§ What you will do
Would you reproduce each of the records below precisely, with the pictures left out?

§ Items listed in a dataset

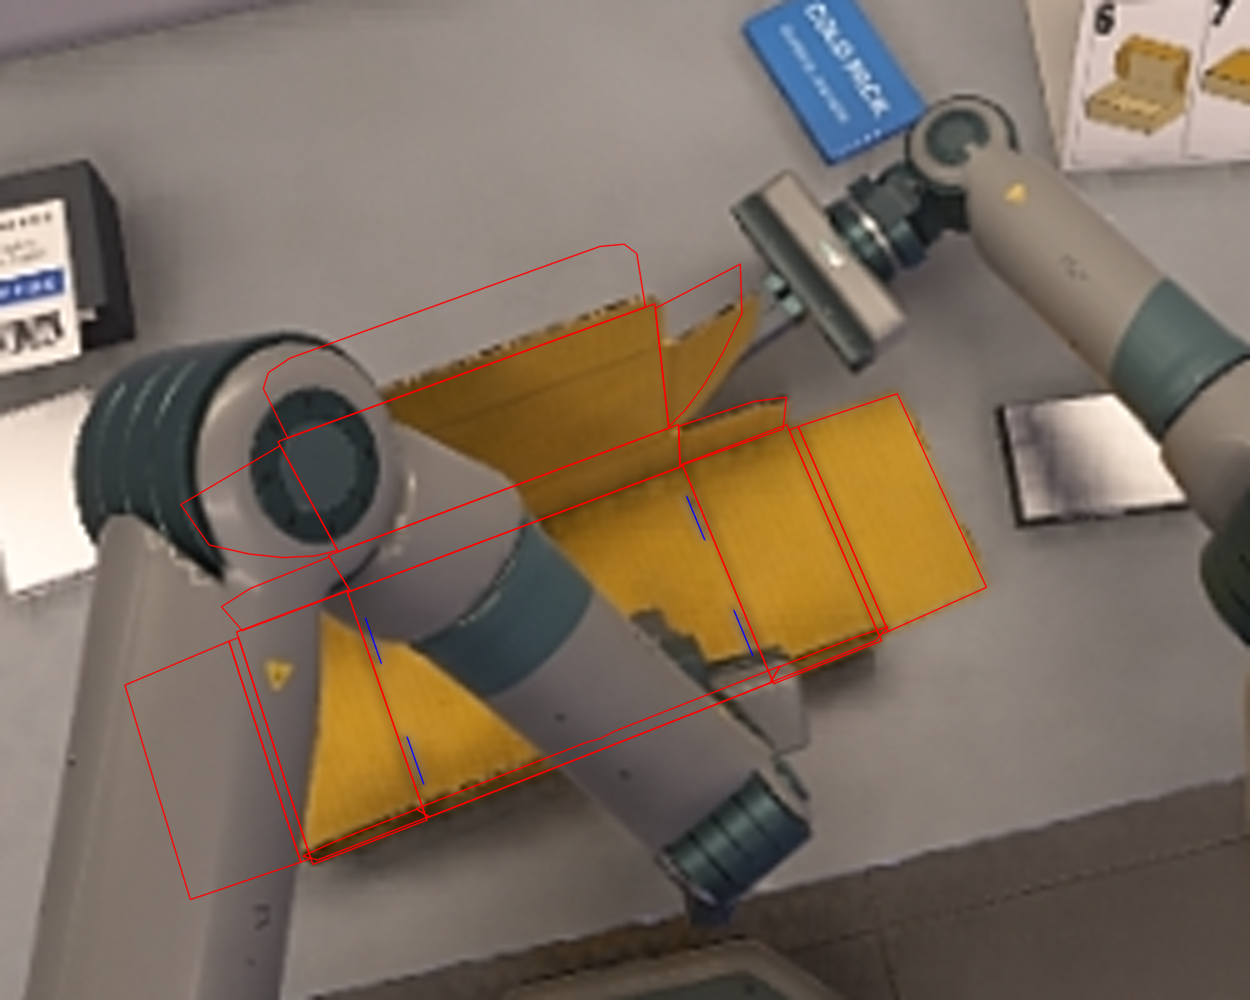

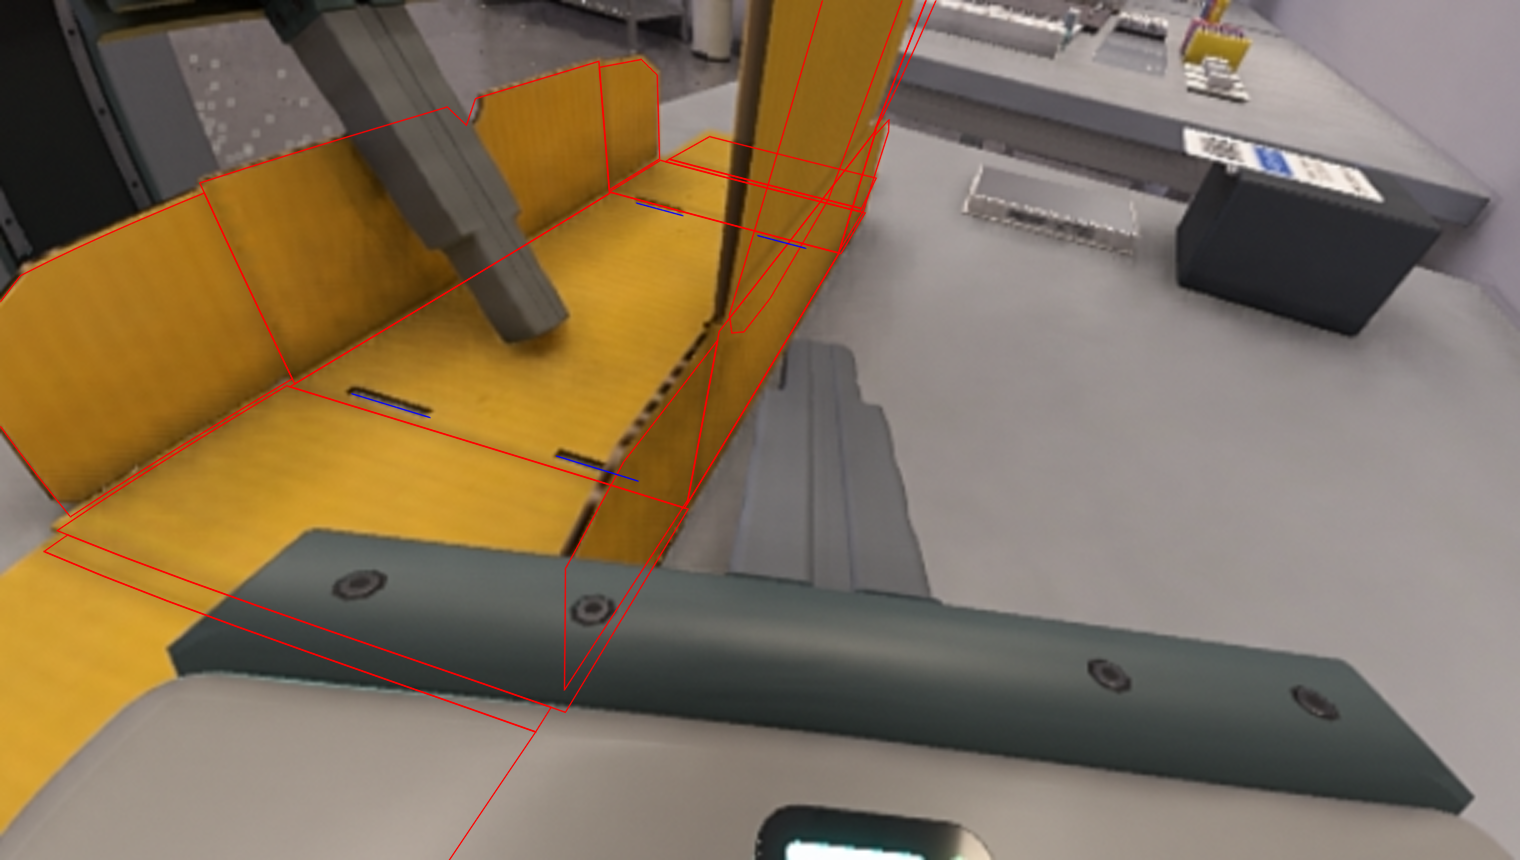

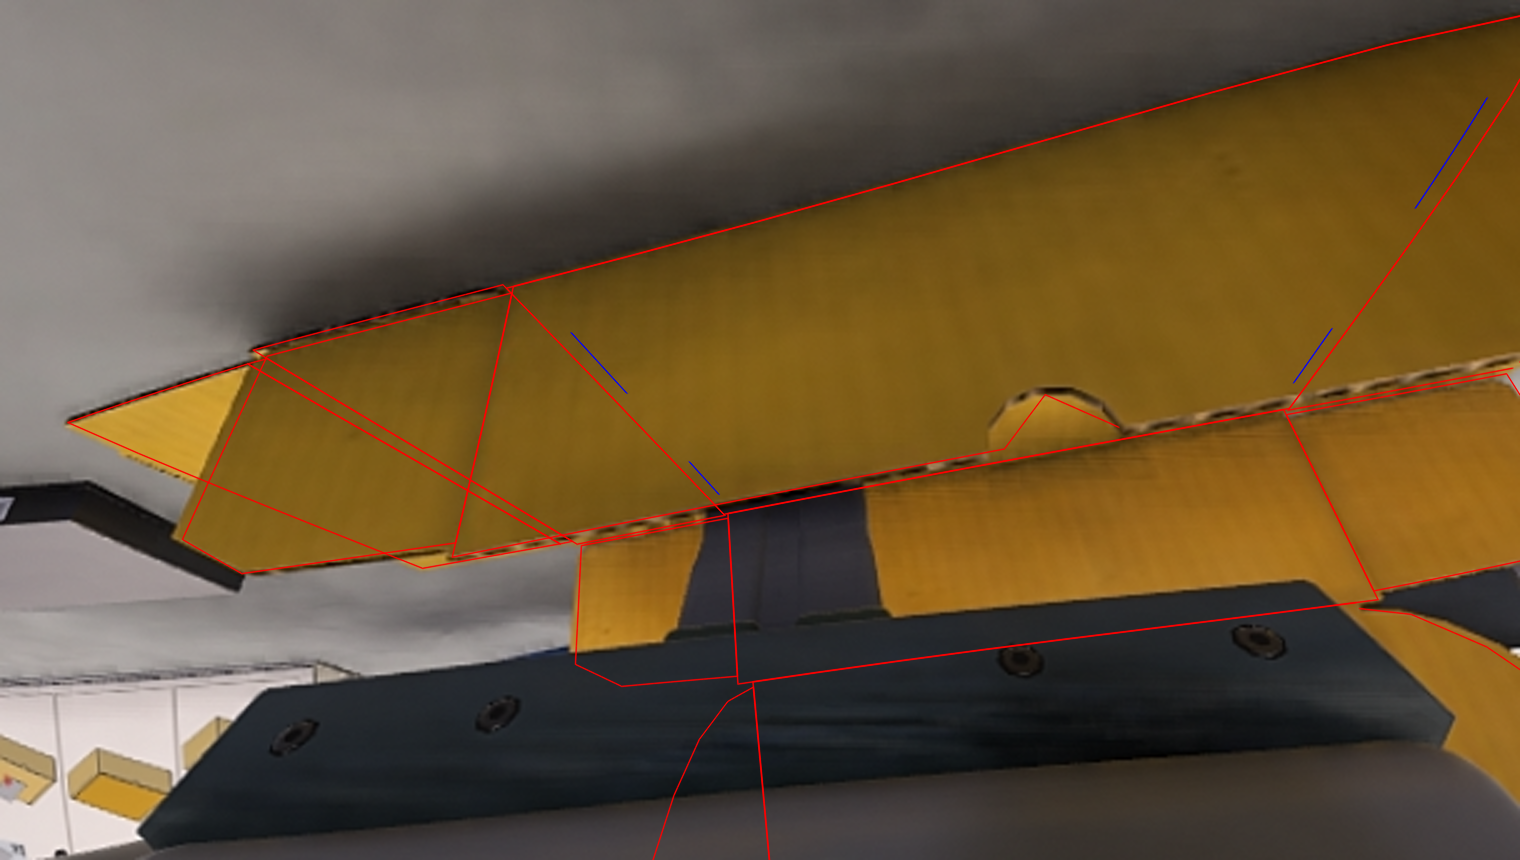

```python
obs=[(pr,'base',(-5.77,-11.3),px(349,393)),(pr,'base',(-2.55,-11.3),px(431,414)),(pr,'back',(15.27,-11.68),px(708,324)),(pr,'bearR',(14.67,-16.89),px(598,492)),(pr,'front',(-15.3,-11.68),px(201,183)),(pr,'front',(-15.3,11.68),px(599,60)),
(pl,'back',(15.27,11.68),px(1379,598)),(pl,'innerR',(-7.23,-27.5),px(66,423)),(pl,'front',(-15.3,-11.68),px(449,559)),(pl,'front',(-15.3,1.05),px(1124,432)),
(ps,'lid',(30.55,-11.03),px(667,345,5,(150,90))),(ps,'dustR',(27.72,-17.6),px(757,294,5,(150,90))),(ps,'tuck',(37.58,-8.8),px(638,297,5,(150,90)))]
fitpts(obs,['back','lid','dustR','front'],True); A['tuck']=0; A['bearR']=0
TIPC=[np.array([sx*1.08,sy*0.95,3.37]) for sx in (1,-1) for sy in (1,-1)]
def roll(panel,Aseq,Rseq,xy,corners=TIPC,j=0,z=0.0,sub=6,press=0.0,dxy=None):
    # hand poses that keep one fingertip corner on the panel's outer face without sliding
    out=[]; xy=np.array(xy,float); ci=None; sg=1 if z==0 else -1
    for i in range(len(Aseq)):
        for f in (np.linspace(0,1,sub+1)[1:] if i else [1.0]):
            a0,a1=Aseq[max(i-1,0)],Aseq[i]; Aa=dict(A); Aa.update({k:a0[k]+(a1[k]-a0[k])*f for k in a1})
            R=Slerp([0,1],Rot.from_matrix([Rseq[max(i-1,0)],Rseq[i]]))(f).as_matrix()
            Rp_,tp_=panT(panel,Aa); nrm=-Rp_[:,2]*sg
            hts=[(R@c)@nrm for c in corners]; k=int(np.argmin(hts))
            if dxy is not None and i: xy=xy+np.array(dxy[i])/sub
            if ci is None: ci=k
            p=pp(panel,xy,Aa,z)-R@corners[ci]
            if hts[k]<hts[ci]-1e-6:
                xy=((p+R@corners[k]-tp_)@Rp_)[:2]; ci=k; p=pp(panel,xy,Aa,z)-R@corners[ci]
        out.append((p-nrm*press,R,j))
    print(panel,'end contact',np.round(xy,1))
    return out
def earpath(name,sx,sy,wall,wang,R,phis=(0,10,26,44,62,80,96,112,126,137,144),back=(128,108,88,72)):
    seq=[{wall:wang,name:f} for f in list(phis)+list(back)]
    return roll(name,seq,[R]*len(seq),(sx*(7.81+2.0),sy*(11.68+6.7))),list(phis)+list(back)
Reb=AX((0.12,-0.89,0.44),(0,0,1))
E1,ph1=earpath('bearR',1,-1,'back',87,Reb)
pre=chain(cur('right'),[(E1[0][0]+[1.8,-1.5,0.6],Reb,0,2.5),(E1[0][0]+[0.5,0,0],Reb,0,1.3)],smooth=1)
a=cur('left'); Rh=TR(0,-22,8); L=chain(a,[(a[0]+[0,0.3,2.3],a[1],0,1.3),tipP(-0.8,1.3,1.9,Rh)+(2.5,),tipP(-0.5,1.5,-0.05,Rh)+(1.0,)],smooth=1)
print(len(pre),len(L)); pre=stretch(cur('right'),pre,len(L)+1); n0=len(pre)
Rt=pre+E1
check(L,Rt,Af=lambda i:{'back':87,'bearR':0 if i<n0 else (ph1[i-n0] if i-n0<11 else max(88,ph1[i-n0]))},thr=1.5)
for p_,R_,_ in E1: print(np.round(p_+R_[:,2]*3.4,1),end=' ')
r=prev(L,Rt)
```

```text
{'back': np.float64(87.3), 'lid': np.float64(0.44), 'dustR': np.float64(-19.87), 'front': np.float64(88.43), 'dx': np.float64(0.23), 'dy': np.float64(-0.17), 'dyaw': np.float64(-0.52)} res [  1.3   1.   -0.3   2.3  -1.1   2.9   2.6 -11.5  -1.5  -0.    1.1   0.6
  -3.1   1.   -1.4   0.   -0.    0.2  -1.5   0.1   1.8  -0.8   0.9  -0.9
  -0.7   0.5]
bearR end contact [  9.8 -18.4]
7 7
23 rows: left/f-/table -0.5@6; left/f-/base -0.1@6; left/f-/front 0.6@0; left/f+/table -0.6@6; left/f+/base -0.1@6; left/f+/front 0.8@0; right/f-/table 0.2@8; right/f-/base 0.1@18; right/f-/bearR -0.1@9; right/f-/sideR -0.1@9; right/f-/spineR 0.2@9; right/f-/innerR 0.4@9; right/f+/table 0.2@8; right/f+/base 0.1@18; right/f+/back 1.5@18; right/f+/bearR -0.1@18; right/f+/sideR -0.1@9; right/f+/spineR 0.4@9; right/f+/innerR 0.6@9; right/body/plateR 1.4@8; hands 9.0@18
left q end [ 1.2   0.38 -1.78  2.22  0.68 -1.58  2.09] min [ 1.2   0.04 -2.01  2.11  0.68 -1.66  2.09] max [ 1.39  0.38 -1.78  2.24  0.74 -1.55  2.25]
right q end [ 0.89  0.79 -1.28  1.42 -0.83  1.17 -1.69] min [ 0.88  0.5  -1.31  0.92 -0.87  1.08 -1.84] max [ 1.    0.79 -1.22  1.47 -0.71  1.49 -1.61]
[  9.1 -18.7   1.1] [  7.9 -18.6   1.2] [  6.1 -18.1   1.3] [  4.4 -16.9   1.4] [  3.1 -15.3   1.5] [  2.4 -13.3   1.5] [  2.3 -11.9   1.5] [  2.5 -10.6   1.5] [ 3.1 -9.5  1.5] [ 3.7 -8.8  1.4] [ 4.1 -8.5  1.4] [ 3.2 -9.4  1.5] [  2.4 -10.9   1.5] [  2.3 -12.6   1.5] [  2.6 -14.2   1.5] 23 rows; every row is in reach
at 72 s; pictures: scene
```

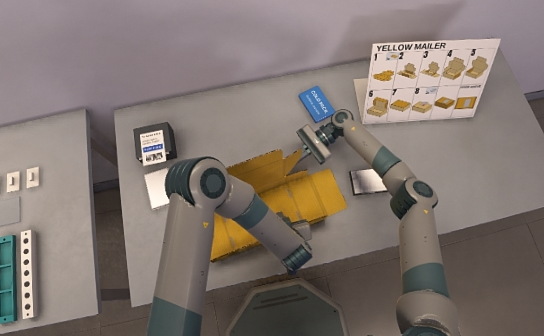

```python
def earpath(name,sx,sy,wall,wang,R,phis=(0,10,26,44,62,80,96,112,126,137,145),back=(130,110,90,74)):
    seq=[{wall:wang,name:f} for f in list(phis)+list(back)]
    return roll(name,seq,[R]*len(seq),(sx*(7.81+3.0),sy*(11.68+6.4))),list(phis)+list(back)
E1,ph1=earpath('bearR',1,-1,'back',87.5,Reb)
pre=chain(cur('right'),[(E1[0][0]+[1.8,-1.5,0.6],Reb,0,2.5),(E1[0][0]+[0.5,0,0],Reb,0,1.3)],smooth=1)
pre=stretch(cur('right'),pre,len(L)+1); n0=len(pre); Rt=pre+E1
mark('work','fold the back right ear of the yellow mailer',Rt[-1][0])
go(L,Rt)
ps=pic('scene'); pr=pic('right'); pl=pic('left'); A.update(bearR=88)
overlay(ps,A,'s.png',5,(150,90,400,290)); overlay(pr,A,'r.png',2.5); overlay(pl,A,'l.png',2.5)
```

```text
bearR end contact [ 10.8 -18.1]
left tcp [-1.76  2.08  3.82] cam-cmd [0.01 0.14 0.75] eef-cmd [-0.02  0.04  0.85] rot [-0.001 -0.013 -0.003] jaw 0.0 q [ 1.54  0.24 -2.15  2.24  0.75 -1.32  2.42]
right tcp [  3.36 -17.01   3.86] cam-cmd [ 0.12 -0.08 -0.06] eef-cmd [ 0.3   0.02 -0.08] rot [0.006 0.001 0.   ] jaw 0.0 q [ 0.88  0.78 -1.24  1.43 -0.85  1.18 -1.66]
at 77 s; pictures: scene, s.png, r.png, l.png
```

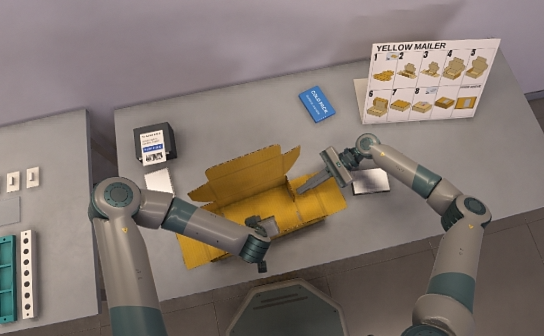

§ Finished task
```python
obs=[(pr,'base',(-5.77,-11.3),px(349,393)),(pr,'base',(-2.55,-11.3),px(431,414)),(pr,'back',(15.27,-11.68),px(708,324)),(pr,'bearR',(14.67,-16.89),px(598,492)),(pr,'front',(-15.3,-11.68),px(201,183)),(pr,'front',(-15.3,11.68),px(599,60)),
(pl,'back',(15.27,11.68),px(1379,598)),(pl,'innerR',(-7.23,-27.5),px(66,423)),(pl,'front',(-15.3,-11.68),px(449,559)),(pl,'front',(-15.3,1.05),px(1124,432)),
(ps,'lid',(30.55,-11.03),px(667,345,5,(150,90))),(ps,'dustR',(27.72,-17.6),px(757,294,5,(150,90))),(ps,'tuck',(37.58,-8.8),px(638,297,5,(150,90)))]
fitpts(obs,['back','lid','dustR','front'],True); A['tuck']=0; A['bearR']=0
TIPC=[np.array([sx*1.08,sy*0.95,3.37]) for sx in (1,-1) for sy in (1,-1)]
def roll(panel,Aseq,Rseq,xy,corners=TIPC,j=0,z=0.0,sub=6,press=0.0,dxy=None):
    # hand poses that keep one fingertip corner on the panel's outer face without sliding
    out=[]; xy=np.array(xy,float); ci=None; sg=1 if z==0 else -1
    for i in range(len(Aseq)):
        for f in (np.linspace(0,1,sub+1)[1:] if i else [1.0]):
            a0,a1=Aseq[max(i-1,0)],Aseq[i]; Aa=dict(A); Aa.update({k:a0[k]+(a1[k]-a0[k])*f for k in a1})
            R=Slerp([0,1],Rot.from_matrix([Rseq[max(i-1,0)],Rseq[i]]))(f).as_matrix()
            Rp_,tp_=panT(panel,Aa); nrm=-Rp_[:,2]*sg
            hts=[(R@c)@nrm for c in corners]; k=int(np.argmin(hts))
            if dxy is not None and i: xy=xy+np.array(dxy[i])/sub
            if ci is None: ci=k
            p=pp(panel,xy,Aa,z)-R@corners[ci]
            if hts[k]<hts[ci]-1e-6:
                xy=((p+R@corners[k]-tp_)@Rp_)[:2]; ci=k; p=pp(panel,xy,Aa,z)-R@corners[ci]
        out.append((p-nrm*press,R,j))
    print(panel,'end contact',np.round(xy,1))
    return out
def earpath(name,sx,sy,wall,wang,R,phis=(0,10,26,44,62,80,96,112,126,137,144),back=(128,108,88,72)):
    seq=[{wall:wang,name:f} for f in list(phis)+list(back)]
    return roll(name,seq,[R]*len(seq),(sx*(7.81+2.0),sy*(11.68+6.7))),list(phis)+list(back)
Reb=AX((0.12,-0.89,0.44),(0,0,1))
E1,ph1=earpath('bearR',1,-1,'back',87,Reb)
pre=chain(cur('right'),[(E1[0][0]+[1.8,-1.5,0.6],Reb,0,2.5),(E1[0][0]+[0.5,0,0],Reb,0,1.3)],smooth=1)
a=cur('left'); Rh=TR(0,-22,8); L=chain(a,[(a[0]+[0,0.3,2.3],a[1],0,1.3),tipP(-0.8,1.3,1.9,Rh)+(2.5,),tipP(-0.5,1.5,-0.05,Rh)+(1.0,)],smooth=1)
print(len(pre),len(L)); pre=stretch(cur('right'),pre,len(L)+1); n0=len(pre)
Rt=pre+E1
check(L,Rt,Af=lambda i:{'back':87,'bearR':0 if i<n0 else (ph1[i-n0] if i-n0<11 else max(88,ph1[i-n0]))},thr=1.5)
for p_,R_,_ in E1: print(np.round(p_+R_[:,2]*3.4,1),end=' ')
r=prev(L,Rt)
```

```text
{'back': np.float64(87.3), 'lid': np.float64(0.44), 'dustR': np.float64(-19.87), 'front': np.float64(88.43), 'dx': np.float64(0.23), 'dy': np.float64(-0.17), 'dyaw': np.float64(-0.52)} res [  1.3   1.   -0.3   2.3  -1.1   2.9   2.6 -11.5  -1.5  -0.    1.1   0.6
  -3.1   1.   -1.4   0.   -0.    0.2  -1.5   0.1   1.8  -0.8   0.9  -0.9
  -0.7   0.5]
bearR end contact [  9.8 -18.4]
7 7
23 rows: left/f-/table -0.5@6; left/f-/base -0.1@6; left/f-/front 0.6@0; left/f+/table -0.6@6; left/f+/base -0.1@6; left/f+/front 0.8@0; right/f-/table 0.2@8; right/f-/base 0.1@18; right/f-/bearR -0.1@9; right/f-/sideR -0.1@9; right/f-/spineR 0.2@9; right/f-/innerR 0.4@9; right/f+/table 0.2@8; right/f+/base 0.1@18; right/f+/back 1.5@18; right/f+/bearR -0.1@18; right/f+/sideR -0.1@9; right/f+/spineR 0.4@9; right/f+/innerR 0.6@9; right/body/plateR 1.4@8; hands 9.0@18
left q end [ 1.2   0.38 -1.78  2.22  0.68 -1.58  2.09] min [ 1.2   0.04 -2.01  2.11  0.68 -1.66  2.09] max [ 1.39  0.38 -1.78  2.24  0.74 -1.55  2.25]
right q end [ 0.89  0.79 -1.28  1.42 -0.83  1.17 -1.69] min [ 0.88  0.5  -1.31  0.92 -0.87  1.08 -1.84] max [ 1.    0.79 -1.22  1.47 -0.71  1.49 -1.61]
[  9.1 -18.7   1.1] [  7.9 -18.6   1.2] [  6.1 -18.1   1.3] [  4.4 -16.9   1.4] [  3.1 -15.3   1.5] [  2.4 -13.3   1.5] [  2.3 -11.9   1.5] [  2.5 -10.6   1.5] [ 3.1 -9.5  1.5] [ 3.7 -8.8  1.4] [ 4.1 -8.5  1.4] [ 3.2 -9.4  1.5] [  2.4 -10.9   1.5] [  2.3 -12.6   1.5] [  2.6 -14.2   1.5] 23 rows; every row is in reach
at 72 s; pictures: scene
```


```python
def earpath(name,sx,sy,wall,wang,R,phis=(0,10,26,44,62,80,96,112,126,137,145),back=(130,110,90,74)):
    seq=[{wall:wang,name:f} for f in list(phis)+list(back)]
    return roll(name,seq,[R]*len(seq),(sx*(7.81+3.0),sy*(11.68+6.4))),list(phis)+list(back)
E1,ph1=earpath('bearR',1,-1,'back',87.5,Reb)
pre=chain(cur('right'),[(E1[0][0]+[1.8,-1.5,0.6],Reb,0,2.5),(E1[0][0]+[0.5,0,0],Reb,0,1.3)],smooth=1)
pre=stretch(cur('right'),pre,len(L)+1); n0=len(pre); Rt=pre+E1
mark('work','fold the back right ear of the yellow mailer',Rt[-1][0])
go(L,Rt)
ps=pic('scene'); pr=pic('right'); pl=pic('left'); A.update(bearR=88)
overlay(ps,A,'s.png',5,(150,90,400,290)); overlay(pr,A,'r.png',2.5); overlay(pl,A,'l.png',2.5)
```

```text
bearR end contact [ 10.8 -18.1]
left tcp [-1.76  2.08  3.82] cam-cmd [0.01 0.14 0.75] eef-cmd [-0.02  0.04  0.85] rot [-0.001 -0.013 -0.003] jaw 0.0 q [ 1.54  0.24 -2.15  2.24  0.75 -1.32  2.42]
right tcp [  3.36 -17.01   3.86] cam-cmd [ 0.12 -0.08 -0.06] eef-cmd [ 0.3   0.02 -0.08] rot [0.006 0.001 0.   ] jaw 0.0 q [ 0.88  0.78 -1.24  1.43 -0.85  1.18 -1.66]
at 77 s; pictures: scene, s.png, r.png, l.png
```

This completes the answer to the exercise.